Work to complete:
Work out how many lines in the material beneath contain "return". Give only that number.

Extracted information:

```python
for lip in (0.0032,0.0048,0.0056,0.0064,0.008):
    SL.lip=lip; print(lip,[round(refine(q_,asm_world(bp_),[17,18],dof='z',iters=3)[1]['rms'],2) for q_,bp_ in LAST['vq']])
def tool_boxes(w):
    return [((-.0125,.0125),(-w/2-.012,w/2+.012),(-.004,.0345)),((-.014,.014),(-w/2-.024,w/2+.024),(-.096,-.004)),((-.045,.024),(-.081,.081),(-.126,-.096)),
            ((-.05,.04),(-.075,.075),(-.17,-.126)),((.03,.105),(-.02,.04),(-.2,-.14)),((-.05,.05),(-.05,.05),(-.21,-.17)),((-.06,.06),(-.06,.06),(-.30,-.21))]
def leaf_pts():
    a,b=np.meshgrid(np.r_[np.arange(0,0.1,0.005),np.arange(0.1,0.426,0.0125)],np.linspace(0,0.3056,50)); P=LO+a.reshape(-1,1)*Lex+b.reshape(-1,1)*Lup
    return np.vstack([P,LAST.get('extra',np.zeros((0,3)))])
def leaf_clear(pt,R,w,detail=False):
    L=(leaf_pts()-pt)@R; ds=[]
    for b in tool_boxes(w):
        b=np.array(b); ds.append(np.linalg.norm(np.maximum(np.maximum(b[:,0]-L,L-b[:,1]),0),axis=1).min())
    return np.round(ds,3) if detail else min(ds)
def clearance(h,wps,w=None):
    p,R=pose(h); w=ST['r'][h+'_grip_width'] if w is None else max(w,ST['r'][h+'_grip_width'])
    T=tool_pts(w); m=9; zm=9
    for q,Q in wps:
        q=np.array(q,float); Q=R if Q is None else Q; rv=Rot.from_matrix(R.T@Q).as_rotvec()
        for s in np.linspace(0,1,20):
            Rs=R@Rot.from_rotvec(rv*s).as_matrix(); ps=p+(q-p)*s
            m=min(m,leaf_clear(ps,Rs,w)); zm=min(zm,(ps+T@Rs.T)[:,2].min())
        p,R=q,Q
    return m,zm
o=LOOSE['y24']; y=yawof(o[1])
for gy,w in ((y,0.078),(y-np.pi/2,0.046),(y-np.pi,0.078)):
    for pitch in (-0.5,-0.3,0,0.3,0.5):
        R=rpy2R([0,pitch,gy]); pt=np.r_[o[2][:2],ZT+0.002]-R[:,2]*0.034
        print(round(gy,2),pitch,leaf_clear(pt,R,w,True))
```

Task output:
4